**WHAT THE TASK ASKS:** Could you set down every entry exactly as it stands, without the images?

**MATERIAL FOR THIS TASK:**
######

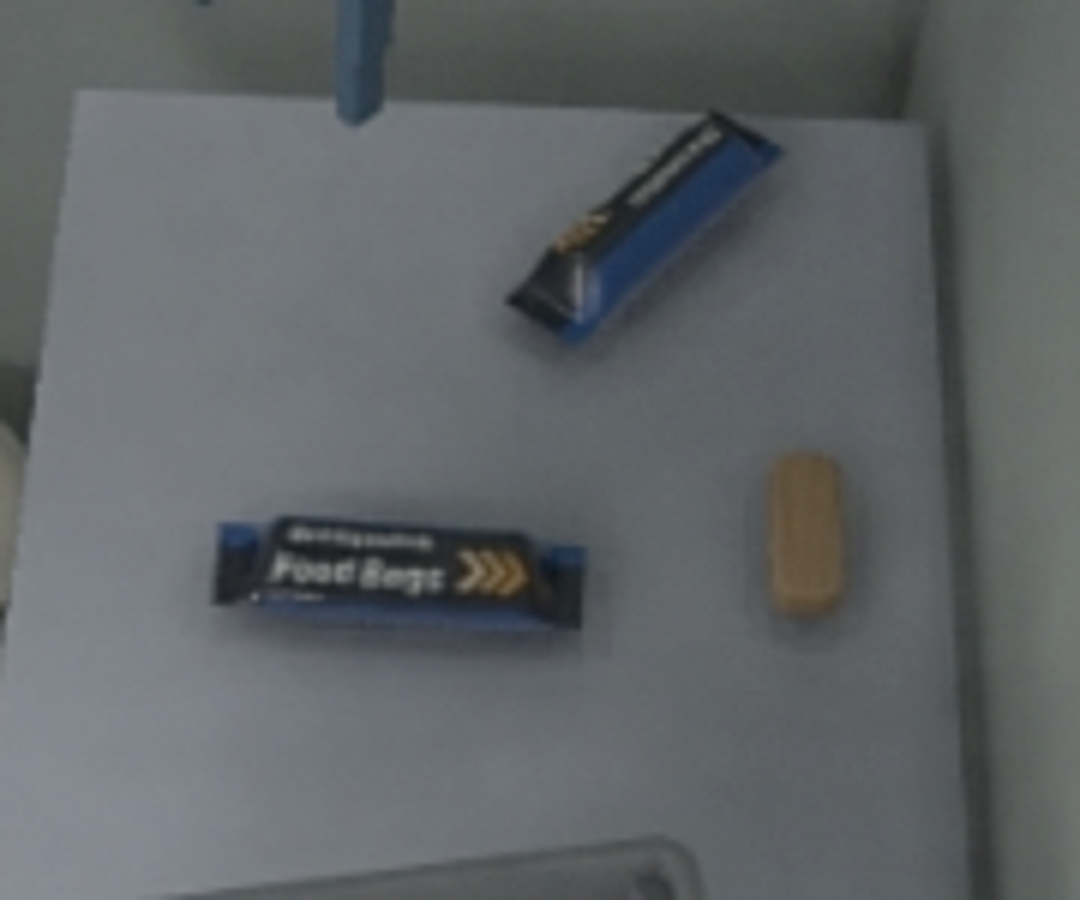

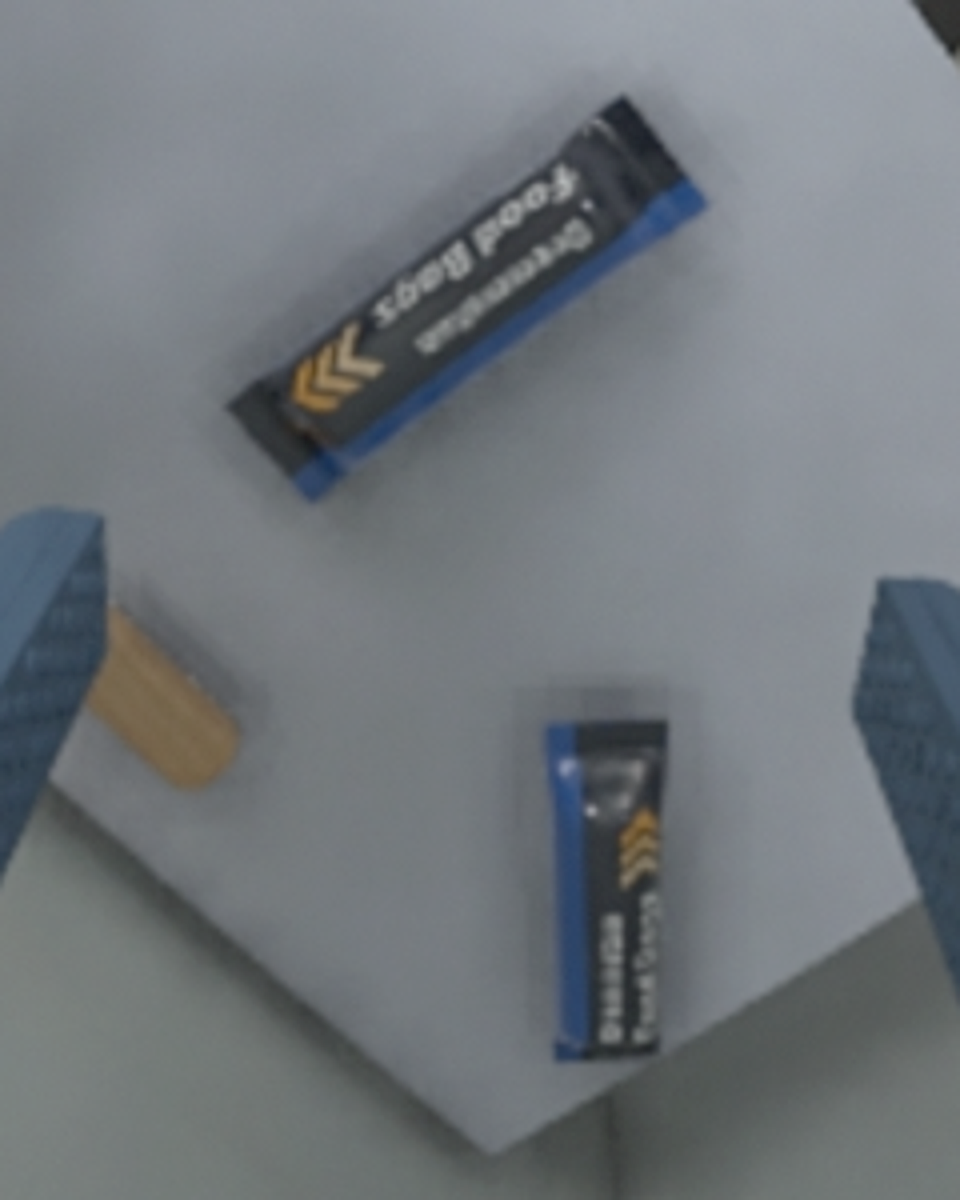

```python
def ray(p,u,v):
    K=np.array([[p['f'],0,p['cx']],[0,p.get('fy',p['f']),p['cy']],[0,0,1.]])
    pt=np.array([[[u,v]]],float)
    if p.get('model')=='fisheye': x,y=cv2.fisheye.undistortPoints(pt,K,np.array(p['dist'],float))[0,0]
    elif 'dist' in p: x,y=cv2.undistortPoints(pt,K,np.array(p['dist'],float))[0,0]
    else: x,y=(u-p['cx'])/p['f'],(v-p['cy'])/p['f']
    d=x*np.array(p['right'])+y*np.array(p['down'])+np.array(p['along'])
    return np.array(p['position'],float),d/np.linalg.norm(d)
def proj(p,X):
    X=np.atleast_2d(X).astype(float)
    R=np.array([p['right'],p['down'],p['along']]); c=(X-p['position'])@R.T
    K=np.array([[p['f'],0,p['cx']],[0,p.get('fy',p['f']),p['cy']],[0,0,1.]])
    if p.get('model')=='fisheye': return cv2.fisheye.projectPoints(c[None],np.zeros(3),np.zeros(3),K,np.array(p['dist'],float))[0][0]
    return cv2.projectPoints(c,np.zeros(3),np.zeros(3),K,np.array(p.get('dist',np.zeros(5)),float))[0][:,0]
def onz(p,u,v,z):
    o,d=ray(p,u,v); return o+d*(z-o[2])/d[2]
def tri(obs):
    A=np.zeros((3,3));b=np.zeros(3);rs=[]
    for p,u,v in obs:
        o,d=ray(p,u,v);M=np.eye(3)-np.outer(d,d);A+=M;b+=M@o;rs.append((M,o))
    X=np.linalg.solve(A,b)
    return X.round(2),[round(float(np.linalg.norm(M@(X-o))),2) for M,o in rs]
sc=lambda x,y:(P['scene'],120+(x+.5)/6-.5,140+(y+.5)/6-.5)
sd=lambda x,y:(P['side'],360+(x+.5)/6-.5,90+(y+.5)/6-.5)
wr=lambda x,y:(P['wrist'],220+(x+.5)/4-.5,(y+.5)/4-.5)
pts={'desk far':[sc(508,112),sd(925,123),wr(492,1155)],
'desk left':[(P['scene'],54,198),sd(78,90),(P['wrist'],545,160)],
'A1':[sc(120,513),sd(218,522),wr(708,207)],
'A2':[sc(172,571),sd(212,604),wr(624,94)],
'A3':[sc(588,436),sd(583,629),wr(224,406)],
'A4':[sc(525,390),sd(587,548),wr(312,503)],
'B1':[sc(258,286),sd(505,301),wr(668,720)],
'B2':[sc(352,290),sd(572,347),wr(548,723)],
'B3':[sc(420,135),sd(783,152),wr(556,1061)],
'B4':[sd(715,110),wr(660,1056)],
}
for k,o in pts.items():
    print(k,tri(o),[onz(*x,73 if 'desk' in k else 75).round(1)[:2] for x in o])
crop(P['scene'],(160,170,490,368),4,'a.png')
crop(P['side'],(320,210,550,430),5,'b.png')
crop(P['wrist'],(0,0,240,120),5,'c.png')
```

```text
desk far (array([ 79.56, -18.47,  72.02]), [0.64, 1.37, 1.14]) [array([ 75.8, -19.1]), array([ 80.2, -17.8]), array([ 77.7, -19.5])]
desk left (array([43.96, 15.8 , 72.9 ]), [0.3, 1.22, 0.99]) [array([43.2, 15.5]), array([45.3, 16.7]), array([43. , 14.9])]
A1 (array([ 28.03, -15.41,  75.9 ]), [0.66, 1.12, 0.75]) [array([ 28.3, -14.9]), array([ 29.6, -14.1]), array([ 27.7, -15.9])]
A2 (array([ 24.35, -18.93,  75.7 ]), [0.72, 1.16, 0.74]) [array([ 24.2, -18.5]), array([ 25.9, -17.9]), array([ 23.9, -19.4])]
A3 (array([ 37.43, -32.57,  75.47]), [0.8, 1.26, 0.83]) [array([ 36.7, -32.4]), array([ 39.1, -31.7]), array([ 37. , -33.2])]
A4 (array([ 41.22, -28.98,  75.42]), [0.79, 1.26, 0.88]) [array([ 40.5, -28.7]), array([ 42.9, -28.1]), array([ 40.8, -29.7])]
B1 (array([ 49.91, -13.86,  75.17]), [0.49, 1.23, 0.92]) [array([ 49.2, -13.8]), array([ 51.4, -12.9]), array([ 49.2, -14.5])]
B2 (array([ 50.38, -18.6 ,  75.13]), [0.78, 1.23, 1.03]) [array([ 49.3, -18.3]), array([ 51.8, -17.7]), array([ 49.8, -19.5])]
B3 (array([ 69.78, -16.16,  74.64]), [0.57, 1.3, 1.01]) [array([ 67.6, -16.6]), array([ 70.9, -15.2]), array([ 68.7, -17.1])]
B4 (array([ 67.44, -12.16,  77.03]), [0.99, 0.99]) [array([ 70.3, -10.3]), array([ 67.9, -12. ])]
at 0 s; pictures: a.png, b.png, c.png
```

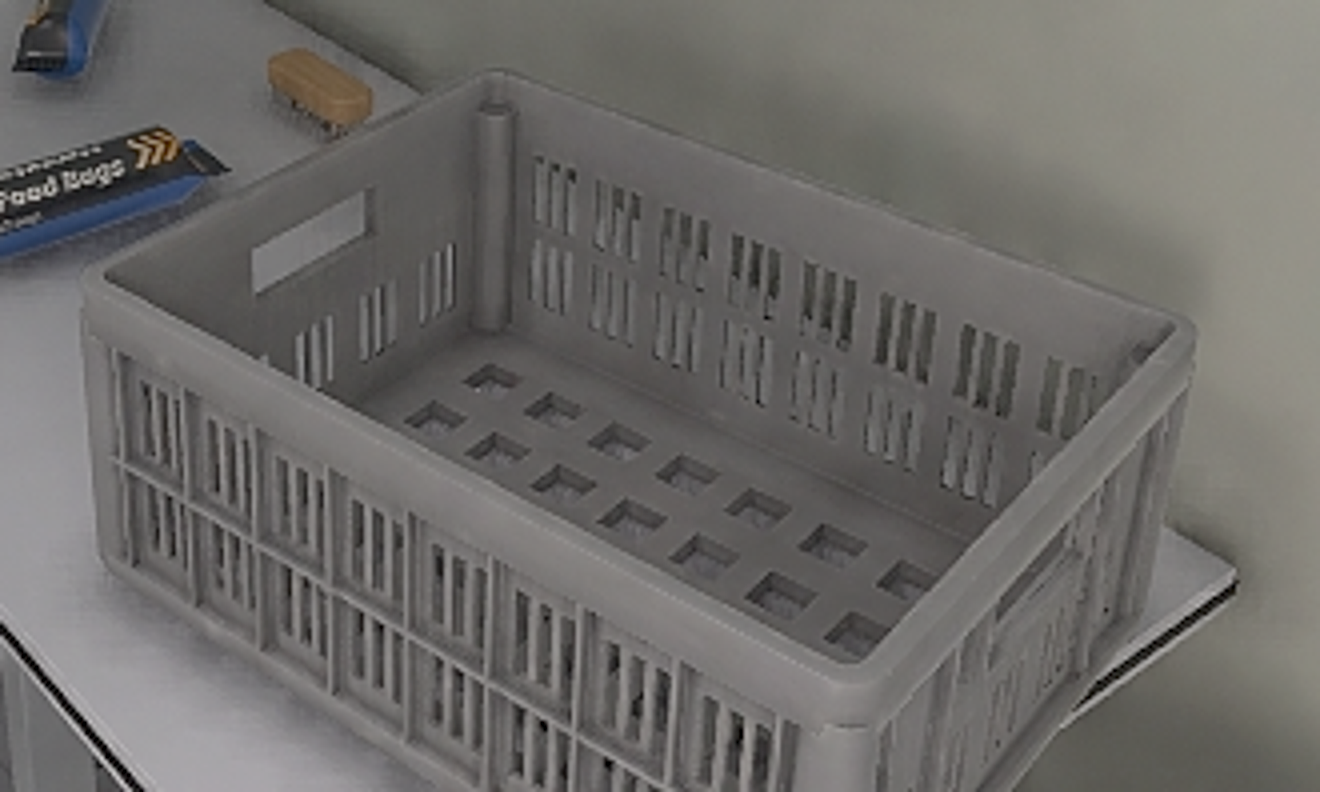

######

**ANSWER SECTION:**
```python
def ray(p,u,v):
    K=np.array([[p['f'],0,p['cx']],[0,p.get('fy',p['f']),p['cy']],[0,0,1.]])
    pt=np.array([[[u,v]]],float)
    if p.get('model')=='fisheye': x,y=cv2.fisheye.undistortPoints(pt,K,np.array(p['dist'],float))[0,0]
    elif 'dist' in p: x,y=cv2.undistortPoints(pt,K,np.array(p['dist'],float))[0,0]
    else: x,y=(u-p['cx'])/p['f'],(v-p['cy'])/p['f']
    d=x*np.array(p['right'])+y*np.array(p['down'])+np.array(p['along'])
    return np.array(p['position'],float),d/np.linalg.norm(d)
def proj(p,X):
    X=np.atleast_2d(X).astype(float)
    R=np.array([p['right'],p['down'],p['along']]); c=(X-p['position'])@R.T
    K=np.array([[p['f'],0,p['cx']],[0,p.get('fy',p['f']),p['cy']],[0,0,1.]])
    if p.get('model')=='fisheye': return cv2.fisheye.projectPoints(c[None],np.zeros(3),np.zeros(3),K,np.array(p['dist'],float))[0][0]
    return cv2.projectPoints(c,np.zeros(3),np.zeros(3),K,np.array(p.get('dist',np.zeros(5)),float))[0][:,0]
def onz(p,u,v,z):
    o,d=ray(p,u,v); return o+d*(z-o[2])/d[2]
def tri(obs):
    A=np.zeros((3,3));b=np.zeros(3);rs=[]
    for p,u,v in obs:
        o,d=ray(p,u,v);M=np.eye(3)-np.outer(d,d);A+=M;b+=M@o;rs.append((M,o))
    X=np.linalg.solve(A,b)
    return X.round(2),[round(float(np.linalg.norm(M@(X-o))),2) for M,o in rs]
sc=lambda x,y:(P['scene'],120+(x+.5)/6-.5,140+(y+.5)/6-.5)
sd=lambda x,y:(P['side'],360+(x+.5)/6-.5,90+(y+.5)/6-.5)
wr=lambda x,y:(P['wrist'],220+(x+.5)/4-.5,(y+.5)/4-.5)
pts={'desk far':[sc(508,112),sd(925,123),wr(492,1155)],
'desk left':[(P['scene'],54,198),sd(78,90),(P['wrist'],545,160)],
'A1':[sc(120,513),sd(218,522),wr(708,207)],
'A2':[sc(172,571),sd(212,604),wr(624,94)],
'A3':[sc(588,436),sd(583,629),wr(224,406)],
'A4':[sc(525,390),sd(587,548),wr(312,503)],
'B1':[sc(258,286),sd(505,301),wr(668,720)],
'B2':[sc(352,290),sd(572,347),wr(548,723)],
'B3':[sc(420,135),sd(783,152),wr(556,1061)],
'B4':[sd(715,110),wr(660,1056)],
}
for k,o in pts.items():
    print(k,tri(o),[onz(*x,73 if 'desk' in k else 75).round(1)[:2] for x in o])
crop(P['scene'],(160,170,490,368),4,'a.png')
crop(P['side'],(320,210,550,430),5,'b.png')
crop(P['wrist'],(0,0,240,120),5,'c.png')
```

```text
desk far (array([ 79.56, -18.47,  72.02]), [0.64, 1.37, 1.14]) [array([ 75.8, -19.1]), array([ 80.2, -17.8]), array([ 77.7, -19.5])]
desk left (array([43.96, 15.8 , 72.9 ]), [0.3, 1.22, 0.99]) [array([43.2, 15.5]), array([45.3, 16.7]), array([43. , 14.9])]
A1 (array([ 28.03, -15.41,  75.9 ]), [0.66, 1.12, 0.75]) [array([ 28.3, -14.9]), array([ 29.6, -14.1]), array([ 27.7, -15.9])]
A2 (array([ 24.35, -18.93,  75.7 ]), [0.72, 1.16, 0.74]) [array([ 24.2, -18.5]), array([ 25.9, -17.9]), array([ 23.9, -19.4])]
A3 (array([ 37.43, -32.57,  75.47]), [0.8, 1.26, 0.83]) [array([ 36.7, -32.4]), array([ 39.1, -31.7]), array([ 37. , -33.2])]
A4 (array([ 41.22, -28.98,  75.42]), [0.79, 1.26, 0.88]) [array([ 40.5, -28.7]), array([ 42.9, -28.1]), array([ 40.8, -29.7])]
B1 (array([ 49.91, -13.86,  75.17]), [0.49, 1.23, 0.92]) [array([ 49.2, -13.8]), array([ 51.4, -12.9]), array([ 49.2, -14.5])]
B2 (array([ 50.38, -18.6 ,  75.13]), [0.78, 1.23, 1.03]) [array([ 49.3, -18.3]), array([ 51.8, -17.7]), array([ 49.8, -19.5])]
B3 (array([ 69.78, -16.16,  74.64]), [0.57, 1.3, 1.01]) [array([ 67.6, -16.6]), array([ 70.9, -15.2]), array([ 68.7, -17.1])]
B4 (array([ 67.44, -12.16,  77.03]), [0.99, 0.99]) [array([ 70.3, -10.3]), array([ 67.9, -12. ])]
at 0 s; pictures: a.png, b.png, c.png
```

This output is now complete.